Phelan graduated and, a few days later, was admitted to Lurie Children’s Hospital, where she spent the next 10 days receiving chemotherapy and radiation.

Once Phelan’s bone marrow had been destroyed, her brother John flew in from New York City, where he was living at the time, and checked into a hospital room. On June 10, 2015, doctors inserted a giant needle into his hip bone and sucked out a small bag of red marrow. Specialists them immediately delivered the bone marrow to the room downstairs where Phelan was staying and used an IV to inject it into her blood stream, where it coursed through her body, finding its way into her bones. 

Doctors nicknamed the day of the transplant “Day 0” and watched her recovery closely over the next 100 days. 

Phelan doesn’t remember those next few weeks in the hospital very well but knows that her parents rotated nights and daytime visits to her, so that she was never alone. Her sister parented her three younger siblings. 

“I recovered super fast compared to so many transplant patients,” she said. “It was a whole group effort.”  

After five weeks, she was transferred to the Ronald McDonald House so she could stay in a larger but still sterile room. Two weeks later, Phelan returned to her home in River Forest, where she would spend the next year rebuilding her immune system.    

In anticipation of her arrival, her family installed an air filter, sterile sheets and had their old home professionally cleaned. Phelan was also placed on a low-bacteria diet, which meant that she could only eat prepackaged or frozen food, or fruits with a thick peel. When she got well enough she would stand outside — away from people, who could make her sick — and simply breathe in the fresh air. 

“I wasn’t allowed to go to the church or grocery store or anything like that, so just getting again out in the world and staying away from people,” she said. “People could give me a cold or something I can’t fight, especially there’s always a risk for people who didn’t vaccinate their kids. That’s a huge risk.” 

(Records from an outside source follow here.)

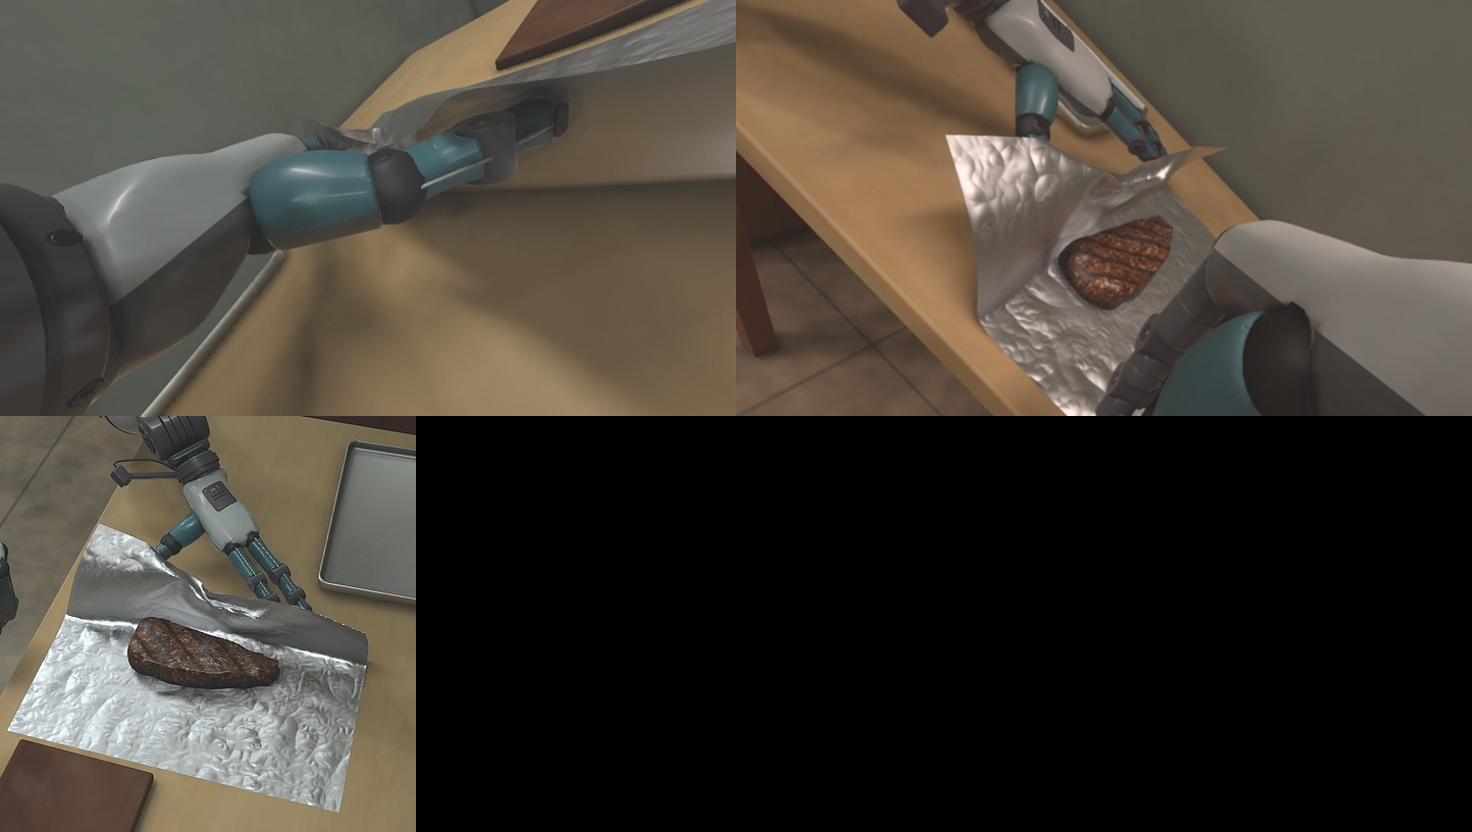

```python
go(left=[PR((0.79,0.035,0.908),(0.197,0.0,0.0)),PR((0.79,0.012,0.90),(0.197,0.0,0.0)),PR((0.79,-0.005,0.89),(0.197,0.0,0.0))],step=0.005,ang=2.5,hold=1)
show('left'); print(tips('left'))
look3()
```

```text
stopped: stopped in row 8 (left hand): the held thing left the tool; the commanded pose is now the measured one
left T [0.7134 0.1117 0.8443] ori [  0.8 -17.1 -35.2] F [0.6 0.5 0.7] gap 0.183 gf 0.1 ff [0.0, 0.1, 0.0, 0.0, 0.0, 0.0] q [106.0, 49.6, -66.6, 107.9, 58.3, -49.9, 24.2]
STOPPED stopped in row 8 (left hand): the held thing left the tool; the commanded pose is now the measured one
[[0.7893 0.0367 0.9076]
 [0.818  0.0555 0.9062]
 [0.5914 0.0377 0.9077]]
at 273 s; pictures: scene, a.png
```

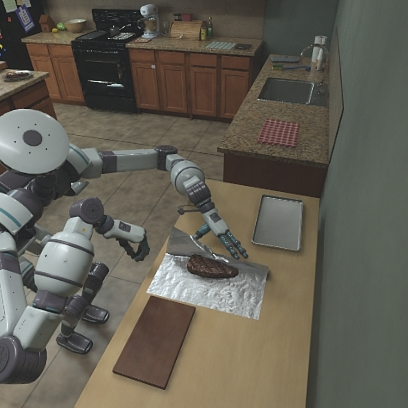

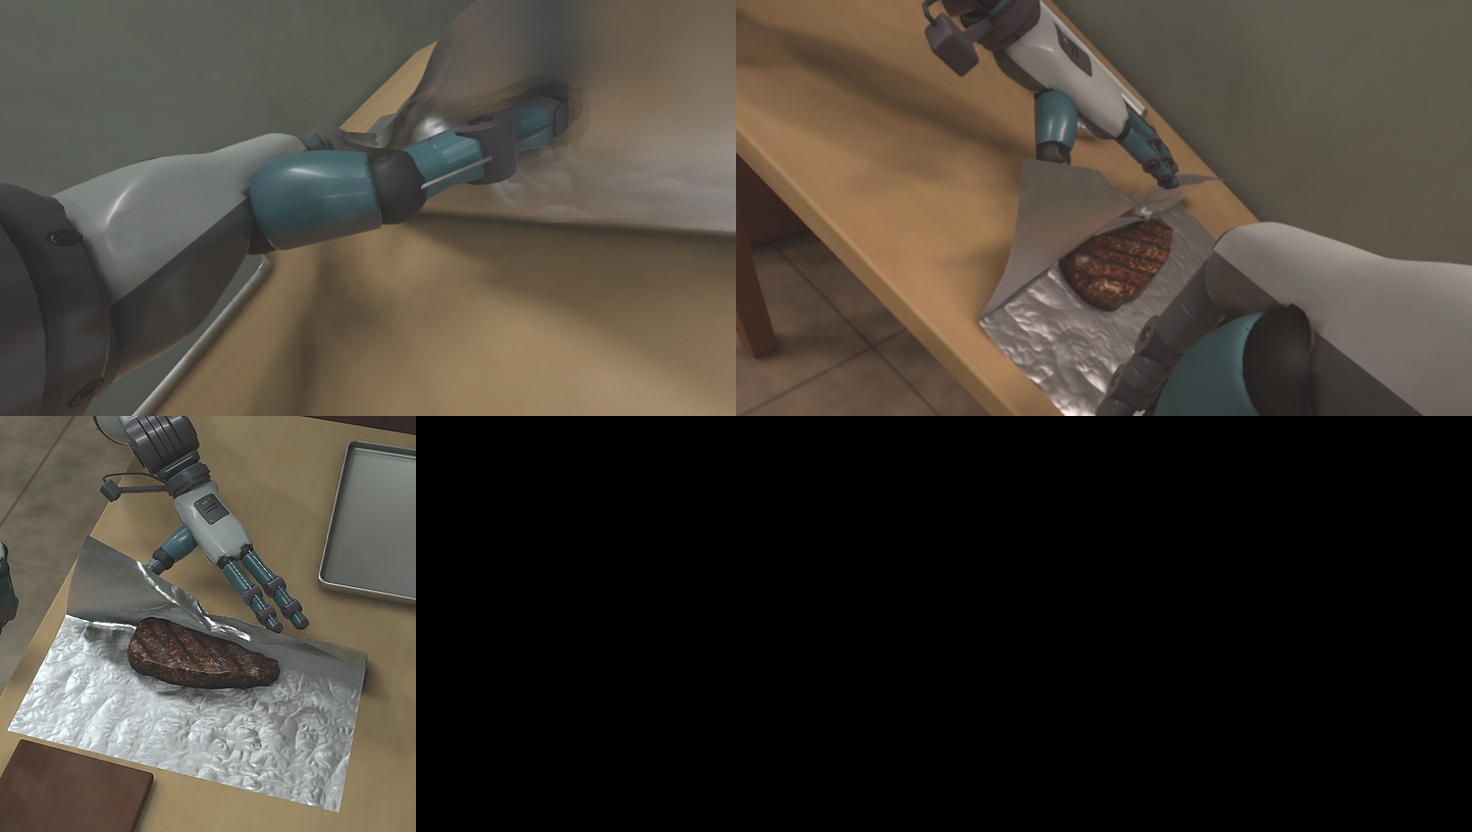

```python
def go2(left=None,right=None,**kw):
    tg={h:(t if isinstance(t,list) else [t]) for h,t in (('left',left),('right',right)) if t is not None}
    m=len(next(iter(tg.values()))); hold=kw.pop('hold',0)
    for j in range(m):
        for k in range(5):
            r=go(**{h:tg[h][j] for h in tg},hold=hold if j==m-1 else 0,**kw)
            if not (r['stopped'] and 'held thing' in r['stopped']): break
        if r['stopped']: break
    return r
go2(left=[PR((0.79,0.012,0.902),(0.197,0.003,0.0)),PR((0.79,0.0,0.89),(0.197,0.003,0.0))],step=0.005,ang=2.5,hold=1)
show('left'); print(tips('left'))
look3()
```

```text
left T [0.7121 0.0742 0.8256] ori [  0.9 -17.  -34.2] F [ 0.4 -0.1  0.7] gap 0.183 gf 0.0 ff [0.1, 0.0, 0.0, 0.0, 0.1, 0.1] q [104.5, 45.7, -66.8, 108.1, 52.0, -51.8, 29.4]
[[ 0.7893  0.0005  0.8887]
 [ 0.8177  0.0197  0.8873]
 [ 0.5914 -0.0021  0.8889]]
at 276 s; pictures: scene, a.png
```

By August 2016, Phelan had recovered and enrolled at the University of San Francisco, a school she chose because it was near family and in a city with convenient pharmacies and a major hospital. Her freshman year she contracted at least four sinus infections, and worried constantly over the cleanliness of the open salad bar in her school’s cafeteria, but survived. 

Phelan petitioned the university to let her take extra credit hours and finished her communications studies degree a year early, earning a grade-point average of 4.0. The university awarded her the Father Flynn award, which recognized her perfect GPA. Officials invited her to apply to be valedictorian and, after presenting three references and the speech she intended to deliver, they chose her for the high honor. 

“I wonder where I might be without my mom and dad here to guide me. What would I do in times of distress without my friends to rely on? Who would I be without my professors to challenge me, and would I be alive without my brother’s bone marrow? I’ll never know. But what I do know is that I can be that pivotal person in someone else’s story. We all can,” Phelan told her graduating class.